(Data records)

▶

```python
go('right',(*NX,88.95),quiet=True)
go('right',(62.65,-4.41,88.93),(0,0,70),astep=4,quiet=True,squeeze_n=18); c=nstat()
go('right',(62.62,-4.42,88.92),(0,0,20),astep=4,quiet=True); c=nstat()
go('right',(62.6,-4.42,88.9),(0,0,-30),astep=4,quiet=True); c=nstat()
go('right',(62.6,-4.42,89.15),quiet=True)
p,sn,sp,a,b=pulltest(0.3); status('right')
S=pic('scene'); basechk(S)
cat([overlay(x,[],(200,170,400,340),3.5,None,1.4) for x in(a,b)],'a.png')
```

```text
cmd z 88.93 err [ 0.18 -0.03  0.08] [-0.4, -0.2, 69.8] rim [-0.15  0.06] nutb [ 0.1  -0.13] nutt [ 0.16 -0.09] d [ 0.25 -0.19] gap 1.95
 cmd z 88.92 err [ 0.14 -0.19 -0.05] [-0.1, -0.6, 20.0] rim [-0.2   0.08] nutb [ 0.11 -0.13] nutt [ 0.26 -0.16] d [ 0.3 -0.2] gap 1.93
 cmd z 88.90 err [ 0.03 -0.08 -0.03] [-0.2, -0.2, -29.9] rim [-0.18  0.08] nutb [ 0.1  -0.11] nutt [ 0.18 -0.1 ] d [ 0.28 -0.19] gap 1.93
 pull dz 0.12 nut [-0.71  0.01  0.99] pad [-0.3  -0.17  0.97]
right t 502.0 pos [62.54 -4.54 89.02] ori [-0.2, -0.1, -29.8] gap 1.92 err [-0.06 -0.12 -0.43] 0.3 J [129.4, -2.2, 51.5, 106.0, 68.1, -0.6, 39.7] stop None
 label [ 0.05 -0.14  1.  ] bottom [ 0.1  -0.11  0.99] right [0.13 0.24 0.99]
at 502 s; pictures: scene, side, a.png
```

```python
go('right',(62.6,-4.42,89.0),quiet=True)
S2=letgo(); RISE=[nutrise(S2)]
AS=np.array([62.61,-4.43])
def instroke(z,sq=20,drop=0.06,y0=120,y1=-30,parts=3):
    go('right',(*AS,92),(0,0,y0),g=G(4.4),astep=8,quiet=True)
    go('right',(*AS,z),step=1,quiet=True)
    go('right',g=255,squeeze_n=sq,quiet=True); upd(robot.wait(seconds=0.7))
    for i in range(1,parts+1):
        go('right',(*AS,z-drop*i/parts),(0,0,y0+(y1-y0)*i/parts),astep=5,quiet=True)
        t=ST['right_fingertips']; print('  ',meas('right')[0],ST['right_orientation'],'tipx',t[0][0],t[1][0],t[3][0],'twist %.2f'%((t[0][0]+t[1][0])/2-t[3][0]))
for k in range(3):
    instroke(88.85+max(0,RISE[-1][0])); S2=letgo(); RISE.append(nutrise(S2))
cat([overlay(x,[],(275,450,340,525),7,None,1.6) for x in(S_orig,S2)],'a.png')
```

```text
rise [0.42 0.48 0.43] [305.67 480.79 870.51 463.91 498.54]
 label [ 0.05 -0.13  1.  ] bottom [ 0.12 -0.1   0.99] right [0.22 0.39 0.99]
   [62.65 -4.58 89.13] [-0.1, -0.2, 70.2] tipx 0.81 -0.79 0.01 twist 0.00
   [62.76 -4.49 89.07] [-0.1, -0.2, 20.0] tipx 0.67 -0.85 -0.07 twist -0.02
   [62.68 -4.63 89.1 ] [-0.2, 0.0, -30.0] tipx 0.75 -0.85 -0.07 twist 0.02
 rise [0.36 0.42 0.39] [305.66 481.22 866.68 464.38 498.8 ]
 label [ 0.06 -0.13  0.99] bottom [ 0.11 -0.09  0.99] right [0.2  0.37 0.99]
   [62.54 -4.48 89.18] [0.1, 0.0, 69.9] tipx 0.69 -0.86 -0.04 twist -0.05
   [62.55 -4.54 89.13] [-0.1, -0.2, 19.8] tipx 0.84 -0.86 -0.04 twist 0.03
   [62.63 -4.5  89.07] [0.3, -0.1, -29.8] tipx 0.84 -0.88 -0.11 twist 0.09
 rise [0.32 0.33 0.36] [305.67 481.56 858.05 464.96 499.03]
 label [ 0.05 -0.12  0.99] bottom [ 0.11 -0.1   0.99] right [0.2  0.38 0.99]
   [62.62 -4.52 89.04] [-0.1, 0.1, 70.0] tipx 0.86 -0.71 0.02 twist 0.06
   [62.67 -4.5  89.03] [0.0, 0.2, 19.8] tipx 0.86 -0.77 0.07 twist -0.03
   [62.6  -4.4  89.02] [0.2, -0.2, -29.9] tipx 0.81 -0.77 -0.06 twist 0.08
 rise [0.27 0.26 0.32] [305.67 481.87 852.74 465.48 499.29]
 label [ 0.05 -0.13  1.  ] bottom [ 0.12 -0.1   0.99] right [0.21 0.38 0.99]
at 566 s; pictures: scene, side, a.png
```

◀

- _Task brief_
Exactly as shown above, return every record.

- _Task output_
```python
go('right',(*NX,88.95),quiet=True)
go('right',(62.65,-4.41,88.93),(0,0,70),astep=4,quiet=True,squeeze_n=18); c=nstat()
go('right',(62.62,-4.42,88.92),(0,0,20),astep=4,quiet=True); c=nstat()
go('right',(62.6,-4.42,88.9),(0,0,-30),astep=4,quiet=True); c=nstat()
go('right',(62.6,-4.42,89.15),quiet=True)
p,sn,sp,a,b=pulltest(0.3); status('right')
S=pic('scene'); basechk(S)
cat([overlay(x,[],(200,170,400,340),3.5,None,1.4) for x in(a,b)],'a.png')
```

```text
cmd z 88.93 err [ 0.18 -0.03  0.08] [-0.4, -0.2, 69.8] rim [-0.15  0.06] nutb [ 0.1  -0.13] nutt [ 0.16 -0.09] d [ 0.25 -0.19] gap 1.95
 cmd z 88.92 err [ 0.14 -0.19 -0.05] [-0.1, -0.6, 20.0] rim [-0.2   0.08] nutb [ 0.11 -0.13] nutt [ 0.26 -0.16] d [ 0.3 -0.2] gap 1.93
 cmd z 88.90 err [ 0.03 -0.08 -0.03] [-0.2, -0.2, -29.9] rim [-0.18  0.08] nutb [ 0.1  -0.11] nutt [ 0.18 -0.1 ] d [ 0.28 -0.19] gap 1.93
 pull dz 0.12 nut [-0.71  0.01  0.99] pad [-0.3  -0.17  0.97]
right t 502.0 pos [62.54 -4.54 89.02] ori [-0.2, -0.1, -29.8] gap 1.92 err [-0.06 -0.12 -0.43] 0.3 J [129.4, -2.2, 51.5, 106.0, 68.1, -0.6, 39.7] stop None
 label [ 0.05 -0.14  1.  ] bottom [ 0.1  -0.11  0.99] right [0.13 0.24 0.99]
at 502 s; pictures: scene, side, a.png
```

```python
go('right',(62.6,-4.42,89.0),quiet=True)
S2=letgo(); RISE=[nutrise(S2)]
AS=np.array([62.61,-4.43])
def instroke(z,sq=20,drop=0.06,y0=120,y1=-30,parts=3):
    go('right',(*AS,92),(0,0,y0),g=G(4.4),astep=8,quiet=True)
    go('right',(*AS,z),step=1,quiet=True)
    go('right',g=255,squeeze_n=sq,quiet=True); upd(robot.wait(seconds=0.7))
    for i in range(1,parts+1):
        go('right',(*AS,z-drop*i/parts),(0,0,y0+(y1-y0)*i/parts),astep=5,quiet=True)
        t=ST['right_fingertips']; print('  ',meas('right')[0],ST['right_orientation'],'tipx',t[0][0],t[1][0],t[3][0],'twist %.2f'%((t[0][0]+t[1][0])/2-t[3][0]))
for k in range(3):
    instroke(88.85+max(0,RISE[-1][0])); S2=letgo(); RISE.append(nutrise(S2))
cat([overlay(x,[],(275,450,340,525),7,None,1.6) for x in(S_orig,S2)],'a.png')
```

```text
rise [0.42 0.48 0.43] [305.67 480.79 870.51 463.91 498.54]
 label [ 0.05 -0.13  1.  ] bottom [ 0.12 -0.1   0.99] right [0.22 0.39 0.99]
   [62.65 -4.58 89.13] [-0.1, -0.2, 70.2] tipx 0.81 -0.79 0.01 twist 0.00
   [62.76 -4.49 89.07] [-0.1, -0.2, 20.0] tipx 0.67 -0.85 -0.07 twist -0.02
   [62.68 -4.63 89.1 ] [-0.2, 0.0, -30.0] tipx 0.75 -0.85 -0.07 twist 0.02
 rise [0.36 0.42 0.39] [305.66 481.22 866.68 464.38 498.8 ]
 label [ 0.06 -0.13  0.99] bottom [ 0.11 -0.09  0.99] right [0.2  0.37 0.99]
   [62.54 -4.48 89.18] [0.1, 0.0, 69.9] tipx 0.69 -0.86 -0.04 twist -0.05
   [62.55 -4.54 89.13] [-0.1, -0.2, 19.8] tipx 0.84 -0.86 -0.04 twist 0.03
   [62.63 -4.5  89.07] [0.3, -0.1, -29.8] tipx 0.84 -0.88 -0.11 twist 0.09
 rise [0.32 0.33 0.36] [305.67 481.56 858.05 464.96 499.03]
 label [ 0.05 -0.12  0.99] bottom [ 0.11 -0.1   0.99] right [0.2  0.38 0.99]
   [62.62 -4.52 89.04] [-0.1, 0.1, 70.0] tipx 0.86 -0.71 0.02 twist 0.06
   [62.67 -4.5  89.03] [0.0, 0.2, 19.8] tipx 0.86 -0.77 0.07 twist -0.03
   [62.6  -4.4  89.02] [0.2, -0.2, -29.9] tipx 0.81 -0.77 -0.06 twist 0.08
 rise [0.27 0.26 0.32] [305.67 481.87 852.74 465.48 499.29]
 label [ 0.05 -0.13  1.  ] bottom [ 0.12 -0.1   0.99] right [0.21 0.38 0.99]
at 566 s; pictures: scene, side, a.png
```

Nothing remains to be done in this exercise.